En 2012, la presse dévoilait les travaux d’un groupe de travail composé de membres de l’EVAM et du SPOP, visant à rendre insupportable la vie des débouté-e-s de l’asile; en avril 2014, des employé-e-s de l’EVAM dénonçaient à l’interne les conditions de vie dans les abris PC ; le 11 juin 2014, un groupe d’activistes occupaient les locaux de l’EVAM pour dénoncer les conditions de logement imposées aux demandeurs d’asile et débouté-e-s ; le même jour, 500 personnes manifestaient dans les rues de Lausanne et demandaient une véritable politique d’accueil des migrant-e-s.
Aujourd’hui c’est au tour des « bénéficiaires » de l’EVAM de faire entendre leurs voix. Par une pétition collective adressée à la direction de l’EVAM, plusieurs dizaines de personnes venues d’Erythrée dénoncent les conditions dans lesquelles elles vivent.
Ces personnes ont quitté l’Erythrée en passant par le Soudan et la Lybie, elles ont traversé la Méditerranée pour atteindre l’Italie, avant d’arriver finalement en Suisse. Au lieu de protection, elles se retrouvent logées en bunker alors que leur demande d’asile n’a même pas encore été examinée. Ce qu’elles disent devrait nous interpeller ; leur parcours à lui seul montre leur détermination et leur courage. Lorsque des migrants qui ont fait une si longue route, dangereuse et éprouvante, pour arriver ici, se plaignent de leurs conditions de vie, il est impossible de rester sourds à leurs renvendications.
Celles-ci se concentrent sur leurs conditions de logement : « Nous sommes épuisés, nous manquons de sommeil. La nuit, il y a tout le temps du bruit. Aucun d’entre nous n’a pu dormir une nuit complète depuis qu’il est dans le bunker. […] Nous avons besoin d’être logés dans un environnement calme et sûr. […] » et sur la nourriture : « La nourriture représente également un grand problème.

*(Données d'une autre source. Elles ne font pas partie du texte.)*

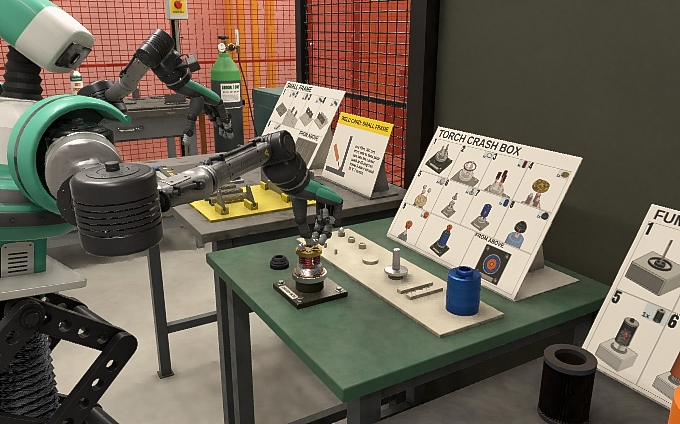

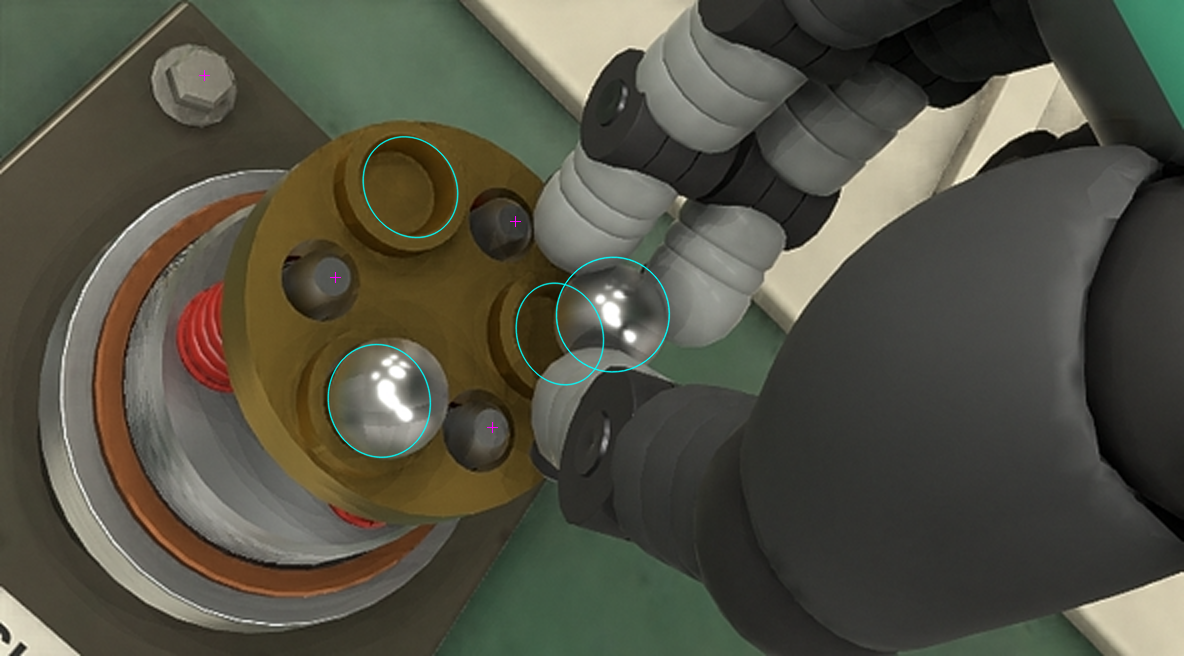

Tous les jours nous mangeons la même chose. Nous n’avons aucune possibilité de choisir notre nourriture. »
Les signataires de la pétition ne demandent pas la lune : ils veulent simplement vivre dans des conditions dignes. L’EVAM nous rétorquera qu’il n’y a pas de logements à disposition. Peut-être, mais est-ce une raison pour fermer les abris durant la journée et condamner leurs hôtes à rester dehors ou dans des structures de jour ? Est-ce une raison pour édicter des réglements si stupides et inflexibles qu’il n’est même pas possible à qui loge dans un bunker d’en sortir le matin pour savoir le temps qu’il fait et rentrer chercher une veste si besoin ? N’est-il pas temps de prendre des mesures volontaristes pour trouver des logements décents ?
L’EVAM applique des règlements chicaniers et procéduriers pour pousser les gens à bout, les forcer à quitter les structures d’hébergement et entrer dans la clandestinité. Ce n’est pas son rôle, et nous demandons, une fois de plus qu’une commission d'enquête indépendante soit chargée d'investiguer sur les dysfonctionnements de l'EVAM et de formuler des recommandations pour que le mandat d'accueil des migrants soit respecté.
Le droit d’asile a été vidé de son sens par les multiples révisions prétendument destinées à accélérer les procédures. Nous demandons à la majorité de gauche du canton de Vaud de reprendre en main le dossier de l’asile et de mettre fin à la violation des droits humains qu’une gestion desastreuse a entraînée. Nous exigeons l’arrêt immédiat des renvois vers les pays européens signataires de l’accord Dublin, des pays qui sont débordés et ne peuvent assurer un traitement adéquat des demandes d’asile. Ces accords vident de leur sens le droit d’asile et il est temps d’avoir le courage de les dénoncer. Nous refusons d’assister les bras croisés à la dégradation des conditions de vie des personnes venues ayant décidé de quitter leur pays dans l’espoir d’une vie meilleure. La Suisse a le devoir, et les moyens, d’accueillir et de protéger celles et ceux qui en font la demande. Nous soutenons donc pleinement les revendications émises aujourd’hui par un groupe de migrant-e-s et demandons que leurs voix soient entendues.
25 août 2014
Collectif Droit de rester, Lausanne, et Solidarité sans frontières, Berne.